Your recording error? If it's an error that we made but that you should have caught before. We'll still probably fix it. But curse you for not telling us sooner.

Your strategic error? While we may be sympathetic, it is just not fair or practical to let our sympathy affect your grade.

You think the grading scheme is unfair? It's the best we could come up with. If you have ideas about how to make it better, tell us. We got to this scheme by putting in sequences of improvements based on student suggestions.
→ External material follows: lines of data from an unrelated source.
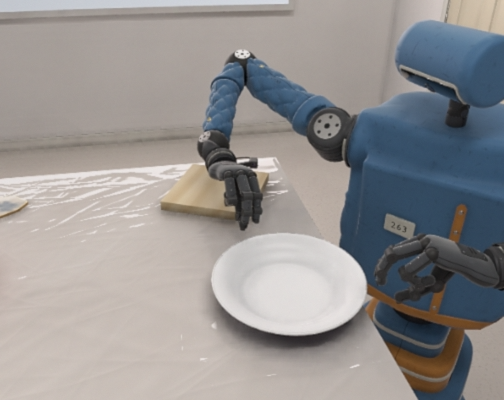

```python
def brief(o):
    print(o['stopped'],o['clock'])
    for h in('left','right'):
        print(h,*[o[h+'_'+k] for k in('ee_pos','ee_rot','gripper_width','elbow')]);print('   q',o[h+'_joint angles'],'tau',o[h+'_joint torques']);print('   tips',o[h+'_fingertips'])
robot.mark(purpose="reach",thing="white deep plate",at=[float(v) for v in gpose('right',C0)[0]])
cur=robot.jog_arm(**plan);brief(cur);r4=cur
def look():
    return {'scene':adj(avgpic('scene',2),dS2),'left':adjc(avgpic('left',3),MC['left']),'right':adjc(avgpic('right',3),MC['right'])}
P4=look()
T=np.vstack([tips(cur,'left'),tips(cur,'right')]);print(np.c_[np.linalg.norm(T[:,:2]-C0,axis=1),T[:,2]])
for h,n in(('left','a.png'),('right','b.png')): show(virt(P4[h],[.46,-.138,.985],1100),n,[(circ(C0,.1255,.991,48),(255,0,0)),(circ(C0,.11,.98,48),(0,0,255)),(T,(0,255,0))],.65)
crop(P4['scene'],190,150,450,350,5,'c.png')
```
None of the above? Do you think you know more than your grade indicates? You had a bad day at the final exam? You were sick during a prelim? All of these are possible. But there is nothing we can do about it that is fair, except for this. If you think you know more than your grade indicates, show me (Andy). I'll give you a little oral exam. On the basis of that I can't change your grade. But I can write a letter to one or another person or admissions committee telling them that you know more than your grade indicates. I have done this many times. One guy got a D from me, and I wrote him a letter saying he knows more. And now he is a professor. If you are intimidated by me, I hope you aren't, but if you are, perhaps your TA would make the same offer.

Important statistics:

In the past, essentially no-one who sincerely participated in lecture, section, labs and HW ended up getting below a C. Presumably this extends to the problem sessions. This is a statistical fact. Why does it work out like this? It's not just because of the points for clickers and so on. It's because people learn by participating. The people who end up getting below a C have almost inevitably skipped a good portion of one or another of the course activities. Yes, some people who skip this or that do fine. They are smart or they learn on their own. More power to them. But some people who skip this or that get C- or D. If you are worried, just drag yourself through all parts of the course and you have an extremely high probability of getting at least a C, no matter how il-prepared or misfit you think you are (which you probably aren't).